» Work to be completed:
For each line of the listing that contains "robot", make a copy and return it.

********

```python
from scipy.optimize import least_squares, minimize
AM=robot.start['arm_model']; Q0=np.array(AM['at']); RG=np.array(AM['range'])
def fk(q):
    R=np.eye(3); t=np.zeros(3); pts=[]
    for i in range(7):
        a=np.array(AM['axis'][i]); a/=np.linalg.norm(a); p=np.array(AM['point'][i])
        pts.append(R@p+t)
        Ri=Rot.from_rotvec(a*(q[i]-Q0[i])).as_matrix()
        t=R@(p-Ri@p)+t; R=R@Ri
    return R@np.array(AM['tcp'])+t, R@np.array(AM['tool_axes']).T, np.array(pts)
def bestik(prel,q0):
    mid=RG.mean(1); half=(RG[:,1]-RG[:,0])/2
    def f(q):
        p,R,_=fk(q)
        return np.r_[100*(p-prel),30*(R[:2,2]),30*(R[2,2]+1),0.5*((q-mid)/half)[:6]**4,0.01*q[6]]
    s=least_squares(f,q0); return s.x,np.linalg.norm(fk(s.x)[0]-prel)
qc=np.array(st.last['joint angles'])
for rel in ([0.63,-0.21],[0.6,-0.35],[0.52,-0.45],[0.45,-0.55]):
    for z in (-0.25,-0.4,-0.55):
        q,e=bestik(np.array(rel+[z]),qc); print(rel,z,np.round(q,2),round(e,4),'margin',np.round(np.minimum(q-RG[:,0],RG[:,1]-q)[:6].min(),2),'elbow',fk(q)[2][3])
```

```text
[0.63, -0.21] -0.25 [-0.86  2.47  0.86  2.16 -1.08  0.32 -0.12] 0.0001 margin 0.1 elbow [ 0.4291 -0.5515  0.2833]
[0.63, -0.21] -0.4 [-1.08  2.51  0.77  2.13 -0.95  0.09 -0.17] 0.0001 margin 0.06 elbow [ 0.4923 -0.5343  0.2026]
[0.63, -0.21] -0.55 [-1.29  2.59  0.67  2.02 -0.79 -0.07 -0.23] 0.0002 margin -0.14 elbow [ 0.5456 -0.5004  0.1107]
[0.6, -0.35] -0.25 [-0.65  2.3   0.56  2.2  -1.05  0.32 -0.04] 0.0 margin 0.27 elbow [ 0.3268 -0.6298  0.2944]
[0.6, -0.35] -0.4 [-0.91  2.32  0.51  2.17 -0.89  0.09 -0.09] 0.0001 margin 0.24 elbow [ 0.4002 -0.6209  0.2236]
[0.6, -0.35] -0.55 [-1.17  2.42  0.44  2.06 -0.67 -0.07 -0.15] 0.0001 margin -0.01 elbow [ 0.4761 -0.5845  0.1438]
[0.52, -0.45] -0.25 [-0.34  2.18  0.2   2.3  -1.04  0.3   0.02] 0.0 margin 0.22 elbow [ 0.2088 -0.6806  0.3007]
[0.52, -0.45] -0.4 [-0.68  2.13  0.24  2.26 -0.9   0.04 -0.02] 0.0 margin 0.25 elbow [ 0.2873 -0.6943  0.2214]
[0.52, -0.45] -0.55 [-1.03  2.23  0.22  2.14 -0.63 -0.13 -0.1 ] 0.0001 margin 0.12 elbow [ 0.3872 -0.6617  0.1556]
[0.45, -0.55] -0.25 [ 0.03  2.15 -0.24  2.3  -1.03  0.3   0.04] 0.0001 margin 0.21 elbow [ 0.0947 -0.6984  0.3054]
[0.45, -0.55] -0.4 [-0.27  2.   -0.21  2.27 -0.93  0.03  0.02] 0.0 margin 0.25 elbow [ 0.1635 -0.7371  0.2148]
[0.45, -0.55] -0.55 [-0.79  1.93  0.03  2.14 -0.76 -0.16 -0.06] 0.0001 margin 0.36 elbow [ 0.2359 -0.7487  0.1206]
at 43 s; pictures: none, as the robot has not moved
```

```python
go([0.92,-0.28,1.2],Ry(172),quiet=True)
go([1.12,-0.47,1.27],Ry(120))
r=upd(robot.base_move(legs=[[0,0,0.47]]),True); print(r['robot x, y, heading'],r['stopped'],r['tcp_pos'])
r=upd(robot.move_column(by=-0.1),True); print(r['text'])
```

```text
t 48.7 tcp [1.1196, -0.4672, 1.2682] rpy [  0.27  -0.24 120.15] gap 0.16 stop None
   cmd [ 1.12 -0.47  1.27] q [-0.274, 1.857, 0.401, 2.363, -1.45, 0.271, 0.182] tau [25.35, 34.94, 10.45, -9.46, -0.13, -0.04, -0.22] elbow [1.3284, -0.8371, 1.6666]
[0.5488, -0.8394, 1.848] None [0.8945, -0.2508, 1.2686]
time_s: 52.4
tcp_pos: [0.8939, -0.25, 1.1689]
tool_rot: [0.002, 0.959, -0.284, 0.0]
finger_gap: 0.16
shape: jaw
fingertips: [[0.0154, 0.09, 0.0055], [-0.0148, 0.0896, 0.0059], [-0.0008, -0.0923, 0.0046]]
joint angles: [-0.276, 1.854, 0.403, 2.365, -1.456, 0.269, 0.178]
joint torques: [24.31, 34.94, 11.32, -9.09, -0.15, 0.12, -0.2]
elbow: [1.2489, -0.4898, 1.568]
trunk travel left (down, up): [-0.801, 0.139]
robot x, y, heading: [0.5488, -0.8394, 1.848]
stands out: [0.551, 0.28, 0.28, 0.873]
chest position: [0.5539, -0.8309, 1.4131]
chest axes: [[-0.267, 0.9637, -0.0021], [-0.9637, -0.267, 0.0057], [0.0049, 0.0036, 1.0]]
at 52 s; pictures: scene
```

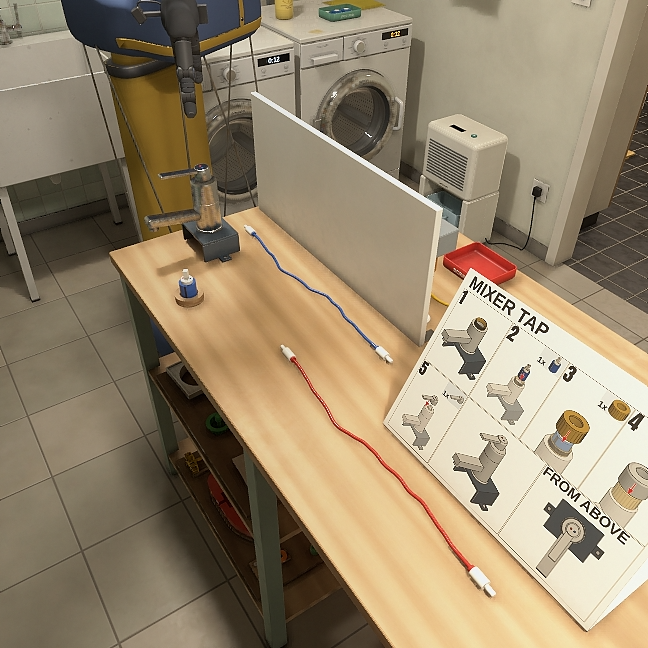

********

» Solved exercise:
AM=robot.start['arm_model']; Q0=np.array(AM['at']); RG=np.array(AM['range'])
at 43 s; pictures: none, as the robot has not moved
r=upd(robot.base_move(legs=[[0,0,0.47]]),True); print(r['robot x, y, heading'],r['stopped'],r['tcp_pos'])
r=upd(robot.move_column(by=-0.1),True); print(r['text'])
robot x, y, heading: [0.5488, -0.8394, 1.848]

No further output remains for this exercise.